Probate is the process in which an instrument, such as a purported will, is determined to be, in fact, the properly executed last will and testament of a deceased person, or “decedent.” If a person dies without a will, then their assets are still subject to a probate proceeding wherein the heirs are determined by a court, property is distributed, among other things, in accordance with Chapter 732, Florida Statutes.
Simply put, the probate process involves the winding-up the decedent’s affairs, such as paying funeral expenses, taxes, ascertaining and paying-off creditors, and distributing property to beneficiaries and heirs.
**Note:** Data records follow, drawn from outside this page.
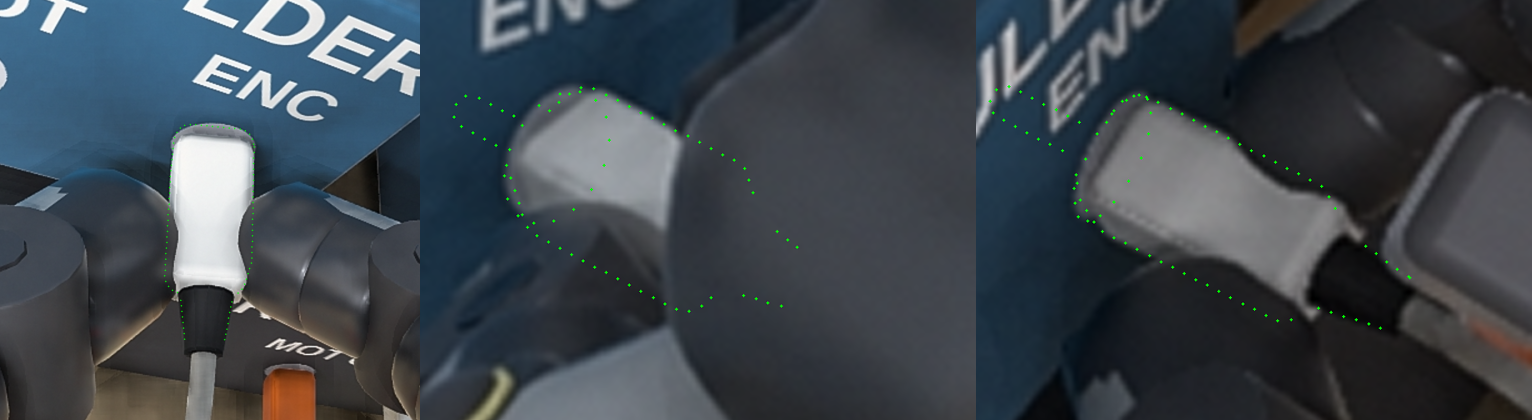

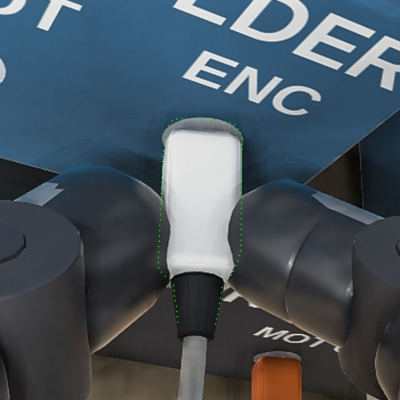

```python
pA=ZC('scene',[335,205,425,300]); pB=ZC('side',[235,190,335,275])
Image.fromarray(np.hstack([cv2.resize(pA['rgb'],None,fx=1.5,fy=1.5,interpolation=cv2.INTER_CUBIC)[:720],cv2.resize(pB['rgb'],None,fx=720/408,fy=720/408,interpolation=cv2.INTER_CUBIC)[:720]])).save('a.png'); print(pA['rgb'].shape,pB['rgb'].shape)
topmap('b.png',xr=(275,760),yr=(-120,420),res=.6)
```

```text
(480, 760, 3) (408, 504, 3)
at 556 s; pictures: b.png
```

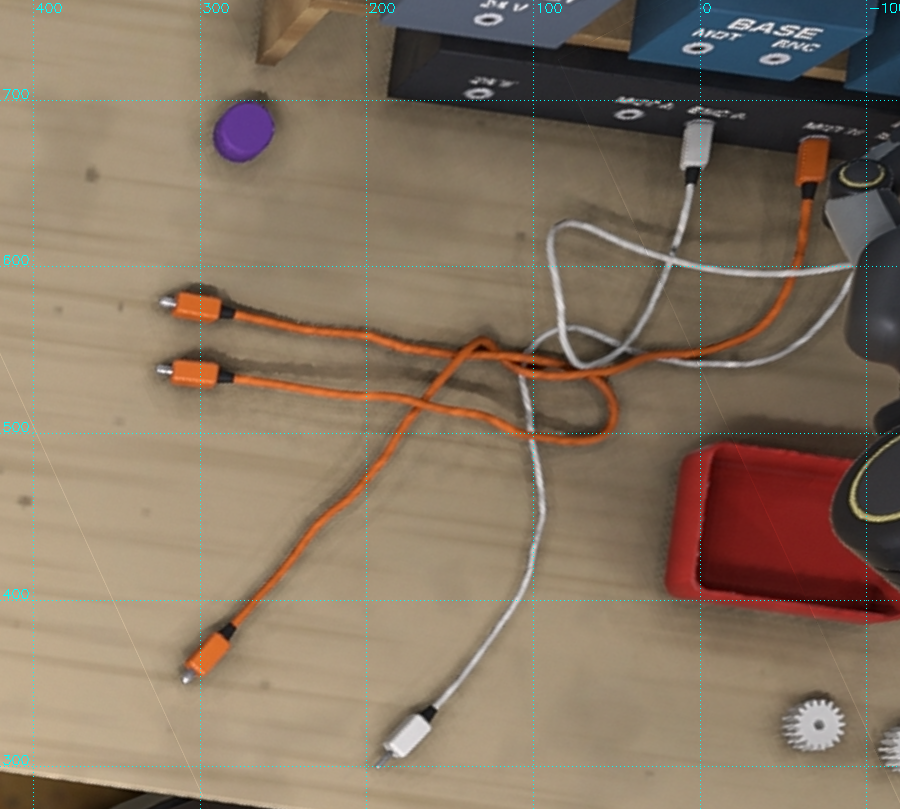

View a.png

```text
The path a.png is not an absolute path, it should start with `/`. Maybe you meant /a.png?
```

This process is done through a court proceeding by a personal representative named in your will, or if you die without a will, then by an administrator appointed by the court.
In Florida, there are two kinds of probate processes, namely, Formal Probate and Small Estates. If you die leaving more than $1,000 in assets, but less than $75,000, the process can be done relatively quickly through the process known as Summary Administration. Formal Probate, on the other hand, takes longer and is more complicated. In fact, the personal representative is required to have an attorney to represent him or her in probating an estate where the value of which is in excess of $75,000. This is because there are many deadlines, complicated situations and issues that arise during the formal process that are novel and unfamiliar to a non-lawyer.
If a loved one has passed away, feel free to give us a call. As always, our consultations are free.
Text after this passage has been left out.